ルーブル美術館に、紀元前40世紀頃の 山羊紋様の彩文土器 が所蔵されている。山羊や水鳥・犬がデザイン化されて描かれた杯なのだが、それは 現代でも通用する洗練されたデザイン である。そもそも彩文土器のデザイン性はどれも素晴らしいのだが、中でもルーブル所蔵の山羊紋様は群を抜いていると思う。
水鳥の首を長く引き伸ばし 縦ストライプに見立てて杯の口に配する案も見事だが、何と言っても山羊である。 支持体である杯と同型の胴部中央パネルの真ん中に 麦の穂が丸くデザインされている。その麦を取り囲むように山羊の角が2本大きく弧を描き、山羊の背中も角を受け継ぐように弧を描いている。また、それに合わせて腹の部分も同じようにデザイン化されていて何とも可愛らしい。山羊の脚の角度も支持体 及びパネルと合っている。今から 6千年も前 に造られたとは思えないデザイン性だ。
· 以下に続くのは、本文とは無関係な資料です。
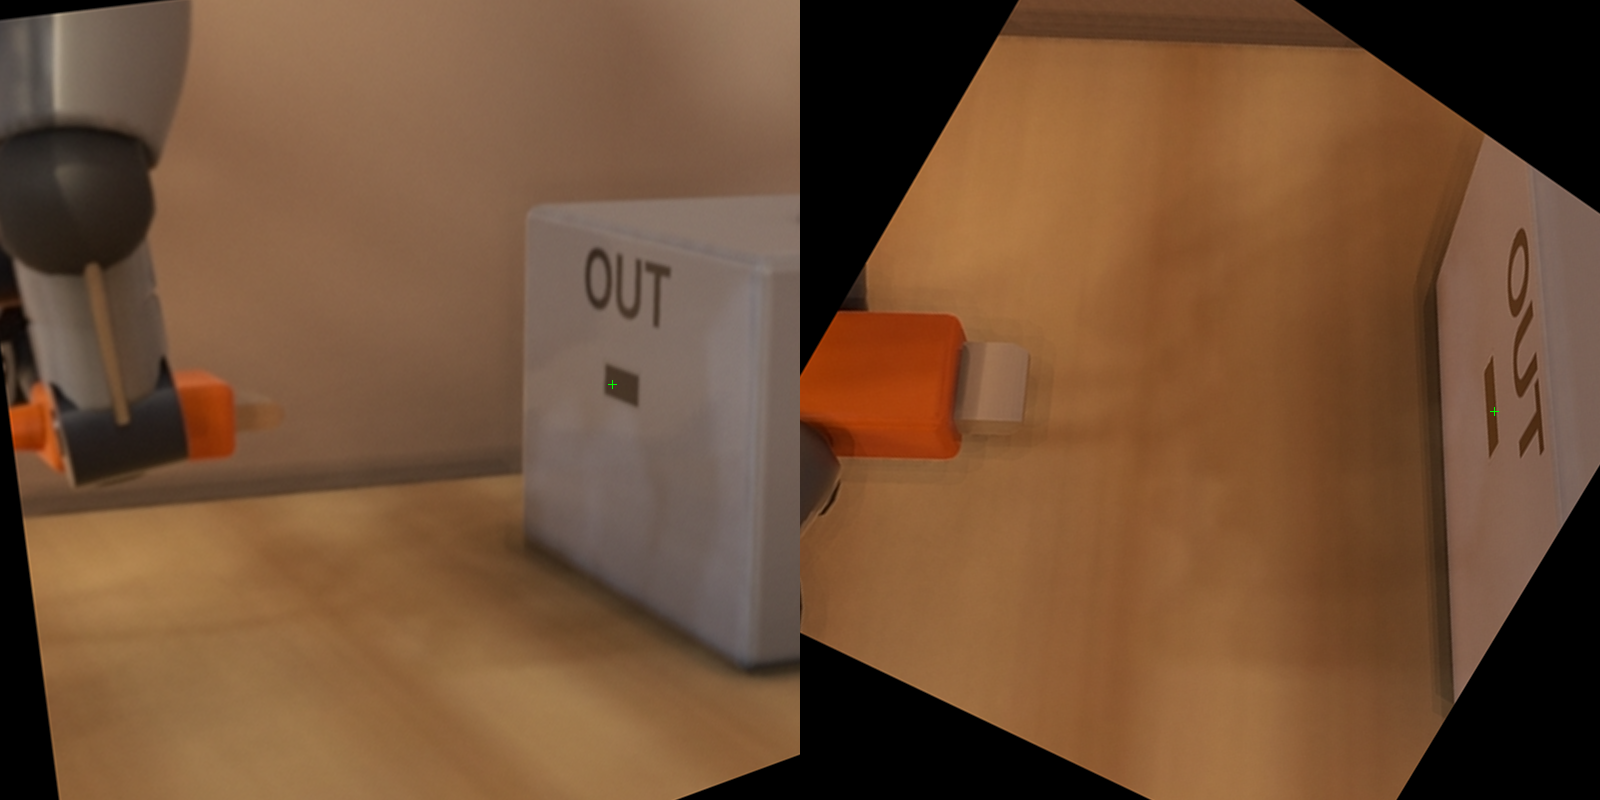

私はこの彩文土器を初めて観た時 そのデザインが素晴らしいと思うと同時に、結局のところデザインは何百年・何千年経っても同じなんだな と感じた。 それが「人間の考え得るデザインが変わらない」からなのか、それとも「人間が良いと思うデザインが変わらない」からなのかは 私には判断がつかない。